Chávez Morán and Grupo Vidanta also brought a Cirque du Soleil dinner show, titled JOYÀ, to Vidanta Riviera Maya.

In April 2016, Chávez Morán announced that Grupo Vidanta will be investing nearly $150 million and partnering with Hakkasan Group. In February 2018, the two companies debuted four new concepts at the Vidanta Los Cabos resort as part of this collaboration: OMNIA Dayclub, Herringbone, SHOREbar and Casa Calavera. In addition, it will be opening a theme park in Nuevo Vallarta in collaboration with Cirque du Soleil in 2023.

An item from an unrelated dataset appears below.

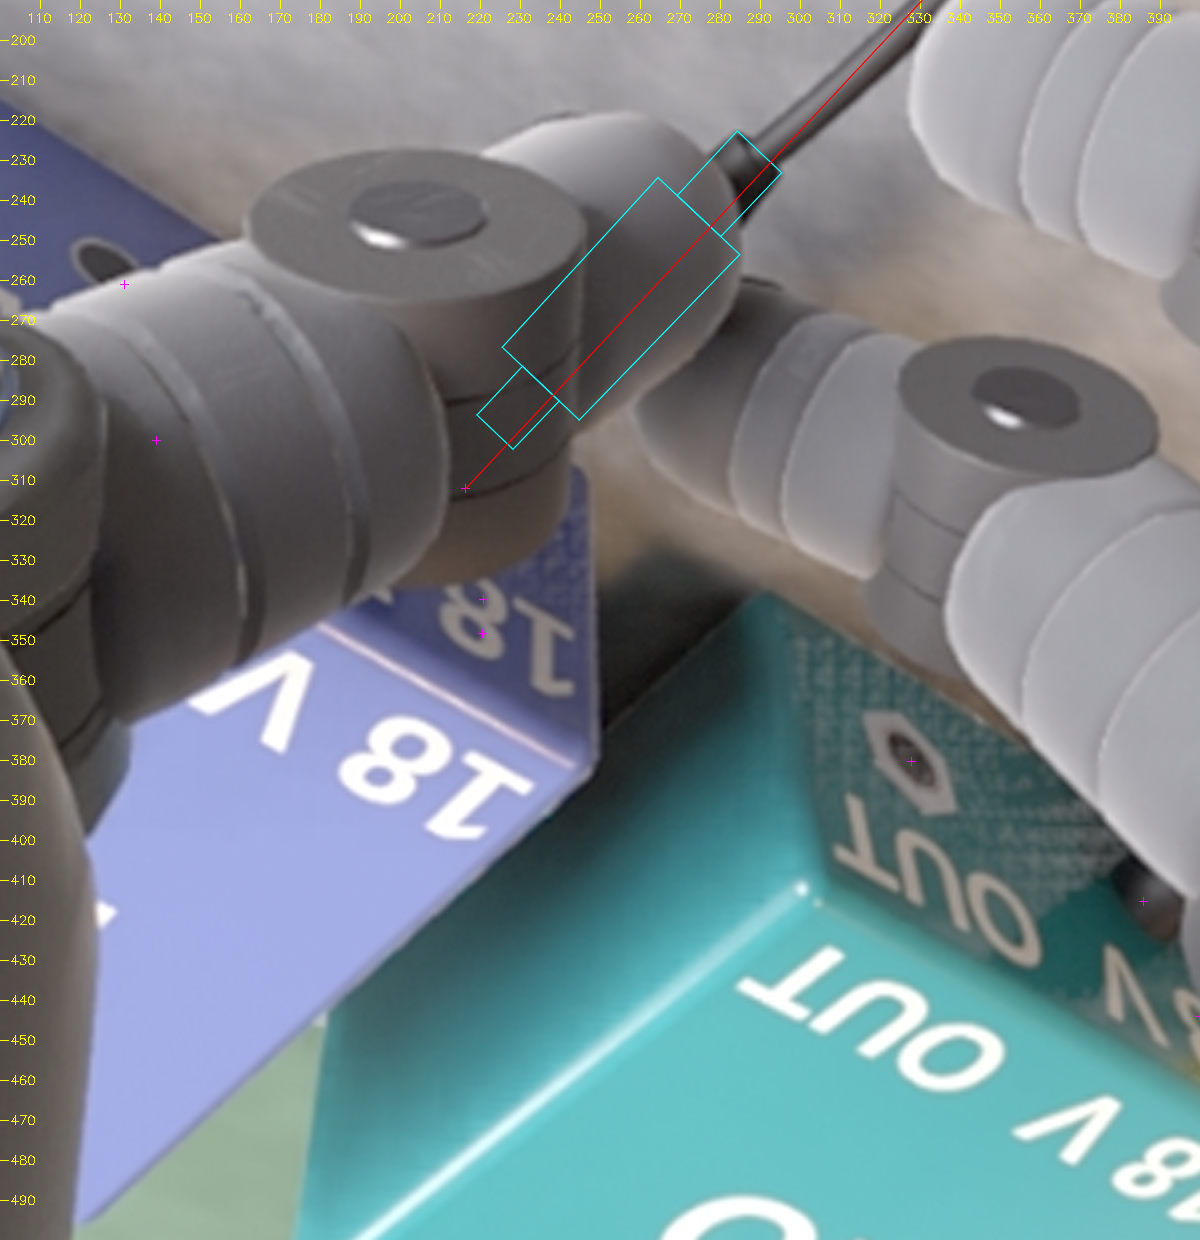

In November 2018, it was announced that Chávez Morán will be a part of the business advisory council to Mexico's President-elect Andrés Manuel López Obrador.

==Awards==
- In March 2016, he was named Tourism Entrepreneur of the Year by Mexico's Confederation of National Chambers of Commerce, Services, and Tourism (CONCANACO Servytur).
- On November 17, 2015 Chávez Morán was given the Distinguished Leadership Award for the Americas Award by the Inter-American Dialogue in recognition of his philanthropic investments.
- On March 11, 2016, Daniel Chávez Morán was recognized with the Lifetime Achievement in Entrepreneurship Award by the Mexican Government.